Fermentation starter started
Following the steps in this video, I have started the fermentation starter by putting into a 1-pint canning jar:
• about 3 tablespoons organic raisins
• 1″ section fresh ginger root, sliced with the skin left on
• about 3 tablespoons fresh organic blueberries
• 1 Medjool date, chopped
• a section of organic apple, chopped (including the skin).
The video says to let it go for 24 hours at room temperature, then add 1 teaspoon organic cane sugar, go another 24 hours at room and add another 1 teaspoon sugar. Once the liquid in the jar is fizzy and working, cap the jar and put it into the fridge. Then each week, add 1 teaspoon of sugar and let it sit at room temperature a day before returning it to the refrigerator.
To ferment vegetables, use 1/4 cup of starter per 1 quart of vegetables, then add enough spring water to cover as describe in my fermentation post. The video suggests adding 1 tablespoon salt per quart as well.
Fermented raw potatoes are pretty good
I described the idea and process in a post a couple of days ago, and I’ve now updated that with the results. Look there for details, but I’ll say that they are good and I will definitely repeat (along the lines described in the post at the link).
How Fermented Foods May Alter Your Microbiome and Improve Your Health
Anahad O’Connor has an interesting article (gift link, no paywall) in the NY Times on the health benefits of fermented foods. The entire article is worth reading. Here’s a snippet:
After the 10-week period, neither group had significant changes in measures of overall immune health. But the fermented-food group showed marked reductions in 19 inflammatory compounds. Among the compounds that showed declines was interleukin-6, an inflammatory protein that tends to be elevated in diseases such as Type 2 diabetes and rheumatoid arthritis. The high-fiber group, in contrast, did not show an overall decrease in the same inflammatory compounds.

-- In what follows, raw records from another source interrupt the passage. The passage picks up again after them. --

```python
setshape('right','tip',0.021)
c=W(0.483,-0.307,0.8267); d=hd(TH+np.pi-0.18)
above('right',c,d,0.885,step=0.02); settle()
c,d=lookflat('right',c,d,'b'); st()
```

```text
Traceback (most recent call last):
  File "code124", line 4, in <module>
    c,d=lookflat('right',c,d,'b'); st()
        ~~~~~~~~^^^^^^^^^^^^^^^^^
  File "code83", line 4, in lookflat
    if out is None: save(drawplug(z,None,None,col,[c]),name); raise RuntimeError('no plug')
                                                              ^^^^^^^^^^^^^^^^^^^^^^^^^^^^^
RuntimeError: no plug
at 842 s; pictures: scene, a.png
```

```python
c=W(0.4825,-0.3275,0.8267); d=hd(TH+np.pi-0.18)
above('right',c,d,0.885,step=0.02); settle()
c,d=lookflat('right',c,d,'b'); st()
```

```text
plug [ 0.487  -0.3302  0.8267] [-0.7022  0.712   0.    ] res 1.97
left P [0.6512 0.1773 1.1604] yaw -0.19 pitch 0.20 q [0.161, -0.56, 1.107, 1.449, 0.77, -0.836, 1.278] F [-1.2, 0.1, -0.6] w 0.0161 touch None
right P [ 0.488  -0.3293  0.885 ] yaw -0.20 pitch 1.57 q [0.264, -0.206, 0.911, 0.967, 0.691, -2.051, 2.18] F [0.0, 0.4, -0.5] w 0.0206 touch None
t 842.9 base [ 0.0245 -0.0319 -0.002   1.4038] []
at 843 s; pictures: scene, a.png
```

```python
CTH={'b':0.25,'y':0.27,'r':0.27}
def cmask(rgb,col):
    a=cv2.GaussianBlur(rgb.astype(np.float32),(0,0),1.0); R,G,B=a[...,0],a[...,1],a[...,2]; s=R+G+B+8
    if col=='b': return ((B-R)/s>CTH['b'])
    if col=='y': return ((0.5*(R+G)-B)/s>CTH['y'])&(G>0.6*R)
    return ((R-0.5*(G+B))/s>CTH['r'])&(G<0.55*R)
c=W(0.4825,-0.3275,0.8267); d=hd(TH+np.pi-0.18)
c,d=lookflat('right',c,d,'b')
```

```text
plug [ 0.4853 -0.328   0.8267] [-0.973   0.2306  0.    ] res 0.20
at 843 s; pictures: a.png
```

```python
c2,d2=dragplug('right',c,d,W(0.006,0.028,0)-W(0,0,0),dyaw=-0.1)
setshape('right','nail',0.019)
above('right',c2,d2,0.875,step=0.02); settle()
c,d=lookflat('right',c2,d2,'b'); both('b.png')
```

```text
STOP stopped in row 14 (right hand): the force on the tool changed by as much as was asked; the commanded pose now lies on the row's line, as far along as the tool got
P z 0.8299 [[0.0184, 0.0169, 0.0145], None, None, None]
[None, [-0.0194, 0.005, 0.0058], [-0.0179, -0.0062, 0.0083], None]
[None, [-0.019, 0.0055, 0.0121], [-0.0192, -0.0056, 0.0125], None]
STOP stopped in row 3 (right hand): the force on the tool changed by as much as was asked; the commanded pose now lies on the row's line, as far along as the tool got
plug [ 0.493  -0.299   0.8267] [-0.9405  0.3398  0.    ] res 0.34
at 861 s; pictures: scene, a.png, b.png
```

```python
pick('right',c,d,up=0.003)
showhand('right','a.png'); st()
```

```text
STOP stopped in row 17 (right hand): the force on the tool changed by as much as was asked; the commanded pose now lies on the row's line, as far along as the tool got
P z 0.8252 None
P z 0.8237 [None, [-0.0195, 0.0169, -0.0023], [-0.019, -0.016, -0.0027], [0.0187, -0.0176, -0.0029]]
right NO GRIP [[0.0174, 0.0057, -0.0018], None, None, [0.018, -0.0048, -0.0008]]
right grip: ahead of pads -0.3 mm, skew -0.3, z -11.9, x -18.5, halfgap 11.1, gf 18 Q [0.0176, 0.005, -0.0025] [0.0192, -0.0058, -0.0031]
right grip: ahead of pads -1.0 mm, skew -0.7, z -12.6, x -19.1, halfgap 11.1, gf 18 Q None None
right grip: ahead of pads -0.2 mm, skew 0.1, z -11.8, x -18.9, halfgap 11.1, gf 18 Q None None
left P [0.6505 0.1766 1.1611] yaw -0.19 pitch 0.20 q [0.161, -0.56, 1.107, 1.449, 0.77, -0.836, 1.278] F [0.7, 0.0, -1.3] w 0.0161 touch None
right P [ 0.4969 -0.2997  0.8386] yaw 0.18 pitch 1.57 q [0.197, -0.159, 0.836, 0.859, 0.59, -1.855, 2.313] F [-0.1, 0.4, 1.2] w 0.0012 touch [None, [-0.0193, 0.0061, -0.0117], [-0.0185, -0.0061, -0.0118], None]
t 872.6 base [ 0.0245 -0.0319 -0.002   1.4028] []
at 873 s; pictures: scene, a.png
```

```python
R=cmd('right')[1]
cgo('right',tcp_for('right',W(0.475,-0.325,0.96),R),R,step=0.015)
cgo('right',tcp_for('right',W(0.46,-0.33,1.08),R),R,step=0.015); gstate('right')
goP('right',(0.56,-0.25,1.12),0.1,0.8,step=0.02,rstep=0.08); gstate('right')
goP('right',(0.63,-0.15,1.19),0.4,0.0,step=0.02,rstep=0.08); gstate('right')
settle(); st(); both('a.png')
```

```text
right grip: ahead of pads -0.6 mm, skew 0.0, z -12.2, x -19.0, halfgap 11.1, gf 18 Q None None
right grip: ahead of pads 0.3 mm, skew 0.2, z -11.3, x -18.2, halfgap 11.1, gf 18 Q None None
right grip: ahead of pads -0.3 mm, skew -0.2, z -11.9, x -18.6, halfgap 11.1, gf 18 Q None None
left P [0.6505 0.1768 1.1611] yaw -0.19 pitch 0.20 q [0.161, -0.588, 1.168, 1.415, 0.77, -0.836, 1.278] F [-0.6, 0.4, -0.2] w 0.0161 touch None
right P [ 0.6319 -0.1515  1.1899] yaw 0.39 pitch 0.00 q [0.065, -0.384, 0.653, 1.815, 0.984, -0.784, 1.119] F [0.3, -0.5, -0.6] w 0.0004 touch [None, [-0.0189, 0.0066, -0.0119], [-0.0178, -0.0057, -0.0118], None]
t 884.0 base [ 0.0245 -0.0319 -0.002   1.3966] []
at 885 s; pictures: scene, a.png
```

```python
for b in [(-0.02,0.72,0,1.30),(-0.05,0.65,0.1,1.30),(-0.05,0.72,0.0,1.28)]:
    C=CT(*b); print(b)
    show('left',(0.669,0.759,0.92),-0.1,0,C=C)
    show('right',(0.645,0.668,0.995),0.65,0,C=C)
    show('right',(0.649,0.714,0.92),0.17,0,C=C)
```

For people in the fermented foods group, the reductions in inflammatory markers coincided with changes in their guts. They began to harbor a wider and more diverse array of microbes, which is similar to what other recent studies of people who eat a variety of fermented foods have shown. The new research found that the more fermented foods people ate, the greater the number of microbial species that bloomed in their guts. Yet, surprisingly, just 5 percent of the new microbes that were detected in their guts appeared to come directly from the fermented foods that they ate.
As readers know, I ferment various mixes of vegetables. I prefer to ferment vegetables at home rather than buy them from the store because (a) it’s much cheaper to ferment my own and (b) I can ferment combinations that I cannot buy — for example, the ferment I’m currently enjoying, Beets & Leeks. But there’s also the first ferment I made: Cultured Carrot Cake in a Jar. (That second link goes to my general post on fermenting vegetables and includes some useful videos.)